Scontato? Forse, dirà qualcuno pensando al conto in banca di chi lavora nel calcio. Eppure altri suoi simili – tra cui il tanto osannato e santificato Zeman – non hanno fatto altrettanto, in ragione probabilmente delle loro lacunose guide tecniche e i loro stantii proclami sulla moralità nel mondo del pallone.

Per dirla tutta, in pochi avrebbero accettato di guidare una squadra per soli due mesi, con la quasi totale certezza di venir sostituiti a fine stagione, dovendo peraltro subire continue domande su chi sarà l’allenatore il prossimo anno (come chiedere a una moglie quale sarà la prossima donna del marito). “Interrogatori” di fronte ai quali non solo Ranieri non si è scomposto, ma ha risposto a tono, augurandosi in una prestigiosa guida tecnica per la prossima annata.

Una signorilità che, purtroppo, a Roma scarseggia da anni. Abituati come siamo a personaggi pompati, irrispettosi, boriosi e poco conoscenti della materia. Pronti a fare scarica barile dopo esser fuggiti a metà stagione come il più spaventato dei conigli bagnati.

Chiaramente il riferimento all’ex direttore sportivo Ramon Rodriguez Verdejo – al secolo Monchi – non è affatto casuale. Perché fondamentalmente la sua figura è la cartina al tornasole del calcio di oggi: tutto per apparire, nulla per essere. Uno che – sicuramente seguendo delle direttive societarie, sia chiaro – ha letteralmente smantellato una squadra semifinalista di Champions, non sapendo rimpiazzare i partenti e sbagliando praticamente ogni scelta effettuata.

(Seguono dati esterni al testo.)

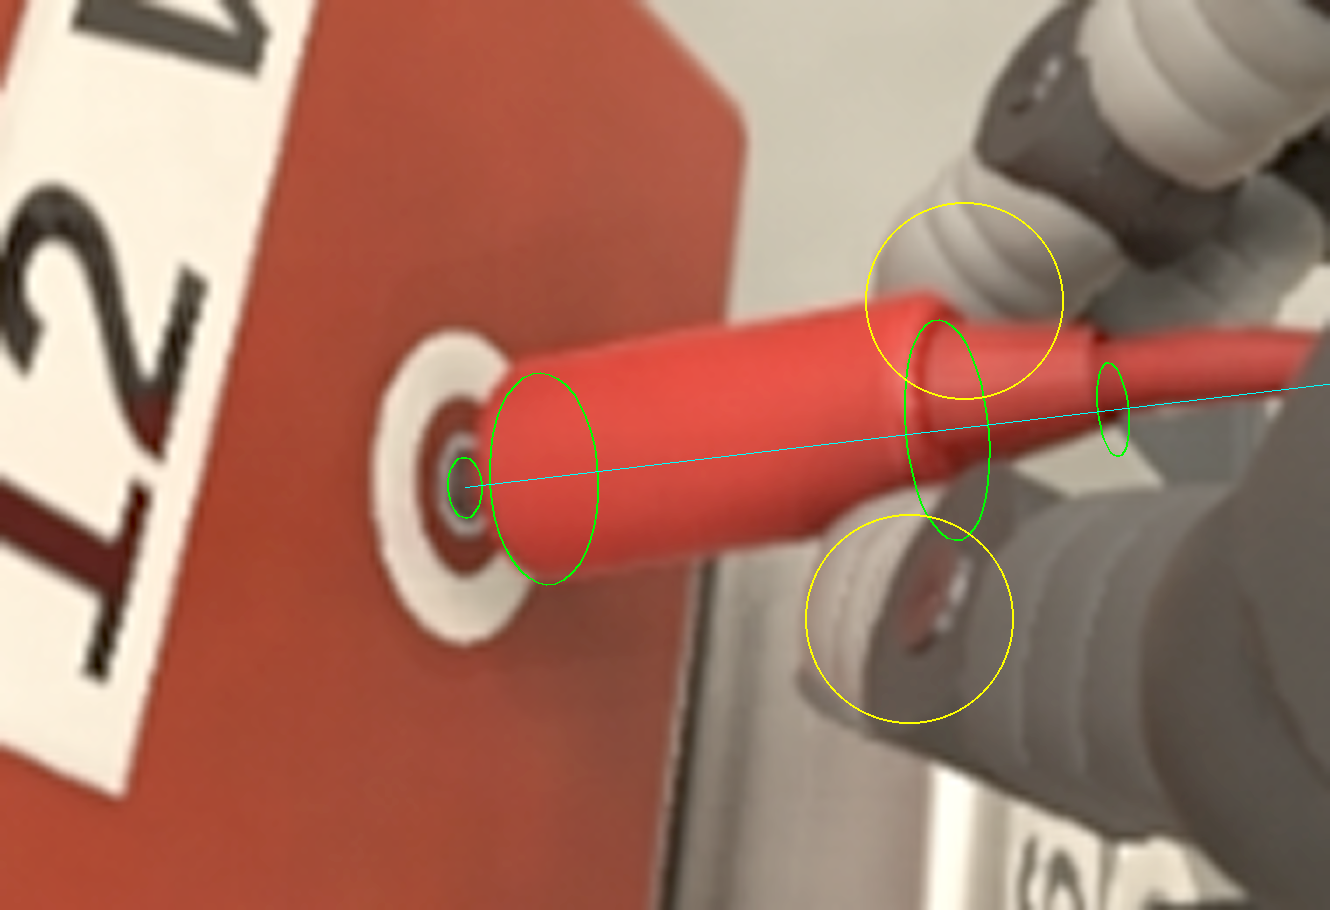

Eppure, dopo aver fatto ritorno nella sua Siviglia, lasciando la Roma nelle sabbie mobili, questo curioso personaggio ha avuto anche l’ardire di rilasciare dichiarazioni in cui ha additato la piazza capitolina, definendola “frustrata” per gli insuccessi degli ultimi anni. Cosa che può anche esser vera, ma che di certo non può essere detta da chi questi insuccessi non solo non è riuscito a scalzarli, ma li ha anche ampliati e ingigantiti.

La sua Roma – se ne faccia una ragione – verrà ricordata ai posteri sì per la stupenda cavalcata in Champions dell’anno scorso, ma anche e soprattutto per i sette gol presi a Firenze, per i quaranta milioni spesi per uno Schick qualsiasi, per l’arrivo di giocatori bolliti, per le cessioni in corso d’opera (Strootman docet), per la svendita di Nainggolan (lenita sensibilmente dal fortunoso arrivo di Zaniolo) e per le sue baldanzose dichiarazioni al momento dell’insediamento, quando prima di una gara con la Juve disse senza problemi: “Ci vediamo al Circo Massimo a fine stagione”.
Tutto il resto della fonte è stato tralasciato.